Evelyn sedang mengemasi barang - barangnya bersiap untuk kembali ke apartemennya.
"Kamu mau kemana sayang ?" Malvin tiba - tiba masuk kamarnya.
"Aku akan kembali ke apartemenku, bukankah kita sudah memenangkan proyek itu? "
"Tinggallah disini saja bersamaku, kita masih harus bekerja keras untuk proyek yang kita menangkan."
"Kenapa aku harus tinggal disini ?" Evelyn ingin tau alasan Malvin.

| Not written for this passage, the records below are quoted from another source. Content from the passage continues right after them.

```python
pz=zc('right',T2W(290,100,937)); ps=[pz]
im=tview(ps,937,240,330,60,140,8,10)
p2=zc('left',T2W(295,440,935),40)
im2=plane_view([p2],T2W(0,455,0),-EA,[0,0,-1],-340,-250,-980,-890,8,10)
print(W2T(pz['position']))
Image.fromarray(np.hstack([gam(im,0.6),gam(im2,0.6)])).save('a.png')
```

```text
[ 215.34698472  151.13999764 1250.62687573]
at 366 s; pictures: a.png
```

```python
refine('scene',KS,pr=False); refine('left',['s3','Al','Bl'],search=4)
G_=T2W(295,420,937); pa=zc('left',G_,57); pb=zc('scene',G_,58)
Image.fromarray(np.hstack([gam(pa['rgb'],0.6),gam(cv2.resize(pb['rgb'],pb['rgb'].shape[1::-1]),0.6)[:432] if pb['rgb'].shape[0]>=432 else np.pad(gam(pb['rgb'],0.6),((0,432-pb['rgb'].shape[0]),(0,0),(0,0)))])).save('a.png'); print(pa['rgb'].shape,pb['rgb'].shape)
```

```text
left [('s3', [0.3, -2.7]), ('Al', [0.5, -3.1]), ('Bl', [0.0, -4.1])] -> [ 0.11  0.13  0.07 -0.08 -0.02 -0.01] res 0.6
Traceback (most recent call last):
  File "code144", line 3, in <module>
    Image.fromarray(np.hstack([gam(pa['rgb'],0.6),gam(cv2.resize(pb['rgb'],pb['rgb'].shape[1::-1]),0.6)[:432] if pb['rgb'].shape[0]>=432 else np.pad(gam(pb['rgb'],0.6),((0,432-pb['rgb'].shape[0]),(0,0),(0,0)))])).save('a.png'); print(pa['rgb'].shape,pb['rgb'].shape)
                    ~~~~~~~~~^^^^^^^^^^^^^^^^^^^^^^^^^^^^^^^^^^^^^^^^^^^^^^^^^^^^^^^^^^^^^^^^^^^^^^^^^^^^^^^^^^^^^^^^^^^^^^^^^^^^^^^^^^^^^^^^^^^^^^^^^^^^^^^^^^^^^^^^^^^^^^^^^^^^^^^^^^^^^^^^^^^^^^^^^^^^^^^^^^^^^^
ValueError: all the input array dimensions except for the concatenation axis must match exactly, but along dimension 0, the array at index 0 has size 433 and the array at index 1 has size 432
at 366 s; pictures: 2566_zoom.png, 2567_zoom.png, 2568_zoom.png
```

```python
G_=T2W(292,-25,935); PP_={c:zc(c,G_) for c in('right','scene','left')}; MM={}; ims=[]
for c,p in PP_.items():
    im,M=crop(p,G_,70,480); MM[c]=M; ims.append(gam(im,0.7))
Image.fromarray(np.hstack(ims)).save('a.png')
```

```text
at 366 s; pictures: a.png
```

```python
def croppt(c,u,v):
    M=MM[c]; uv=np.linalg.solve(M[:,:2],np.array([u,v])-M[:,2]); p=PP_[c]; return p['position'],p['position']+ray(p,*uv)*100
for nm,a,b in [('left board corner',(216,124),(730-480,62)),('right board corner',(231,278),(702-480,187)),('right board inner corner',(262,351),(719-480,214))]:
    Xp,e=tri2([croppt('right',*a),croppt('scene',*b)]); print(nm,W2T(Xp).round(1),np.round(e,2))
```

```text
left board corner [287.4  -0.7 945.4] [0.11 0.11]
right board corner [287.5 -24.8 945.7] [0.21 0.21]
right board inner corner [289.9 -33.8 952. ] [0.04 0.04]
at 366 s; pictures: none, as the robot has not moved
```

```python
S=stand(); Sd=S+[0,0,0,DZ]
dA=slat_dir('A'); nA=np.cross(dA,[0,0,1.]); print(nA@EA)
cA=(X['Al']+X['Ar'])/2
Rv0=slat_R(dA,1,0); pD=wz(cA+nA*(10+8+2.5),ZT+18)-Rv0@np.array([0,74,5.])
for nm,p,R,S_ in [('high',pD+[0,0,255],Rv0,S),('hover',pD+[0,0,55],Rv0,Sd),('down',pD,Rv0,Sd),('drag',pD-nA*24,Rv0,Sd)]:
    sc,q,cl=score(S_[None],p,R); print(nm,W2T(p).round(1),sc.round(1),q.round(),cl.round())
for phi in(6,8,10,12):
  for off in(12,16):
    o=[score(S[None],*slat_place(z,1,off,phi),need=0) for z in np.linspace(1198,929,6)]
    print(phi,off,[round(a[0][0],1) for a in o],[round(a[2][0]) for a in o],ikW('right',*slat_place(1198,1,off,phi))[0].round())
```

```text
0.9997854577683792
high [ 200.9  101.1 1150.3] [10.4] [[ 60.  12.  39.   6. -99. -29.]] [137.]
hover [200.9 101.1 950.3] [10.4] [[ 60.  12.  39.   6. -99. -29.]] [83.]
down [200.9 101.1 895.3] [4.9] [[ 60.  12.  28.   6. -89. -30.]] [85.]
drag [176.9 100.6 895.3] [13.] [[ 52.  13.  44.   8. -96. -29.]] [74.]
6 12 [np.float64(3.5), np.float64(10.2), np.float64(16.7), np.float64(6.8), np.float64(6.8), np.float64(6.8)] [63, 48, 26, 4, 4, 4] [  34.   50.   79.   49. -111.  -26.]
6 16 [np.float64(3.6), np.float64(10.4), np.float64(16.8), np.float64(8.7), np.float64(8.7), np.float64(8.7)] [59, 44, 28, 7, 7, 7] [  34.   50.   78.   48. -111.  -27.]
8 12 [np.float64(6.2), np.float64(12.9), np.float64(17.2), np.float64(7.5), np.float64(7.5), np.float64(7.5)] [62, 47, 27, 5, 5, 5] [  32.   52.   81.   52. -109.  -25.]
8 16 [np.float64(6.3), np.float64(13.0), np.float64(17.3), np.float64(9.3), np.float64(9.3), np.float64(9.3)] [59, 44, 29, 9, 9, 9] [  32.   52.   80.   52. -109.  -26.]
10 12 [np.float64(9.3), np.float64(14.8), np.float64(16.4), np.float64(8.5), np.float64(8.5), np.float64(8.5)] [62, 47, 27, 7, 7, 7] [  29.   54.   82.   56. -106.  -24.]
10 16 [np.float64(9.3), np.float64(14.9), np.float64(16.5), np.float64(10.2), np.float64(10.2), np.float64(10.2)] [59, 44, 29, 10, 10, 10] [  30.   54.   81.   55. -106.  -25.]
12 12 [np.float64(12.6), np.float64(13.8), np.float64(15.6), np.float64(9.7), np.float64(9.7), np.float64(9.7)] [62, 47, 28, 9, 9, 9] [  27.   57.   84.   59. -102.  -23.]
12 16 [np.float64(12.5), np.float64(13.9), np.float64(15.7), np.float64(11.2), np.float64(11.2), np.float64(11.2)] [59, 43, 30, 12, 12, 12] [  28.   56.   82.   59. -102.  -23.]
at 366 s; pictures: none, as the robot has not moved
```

"Karna kamu sekretaris aku." jawab Malvin dengan berdiri dan mendekap Evelyn dari belakang, "selain itu, karna kamu sekarang adalah milikku." Tegas Malvin berbisik di telinga Evelyn.
Evelyn merinding mendengarnya.
"Kamu serius ?" tanya Evelyn seraya membalikkan badannya.
"Kamu meragukanku ? Jika tak serius, kenapa aku harus melakukan semua ini."
Evelyn tersenyum memeluk Malvin. Ia tak menyangka Malvin bisa mencintainya, tak sia - sia usahanya selama ini. Karna Malvin merupakan sosok yang sulit jatuh cinta.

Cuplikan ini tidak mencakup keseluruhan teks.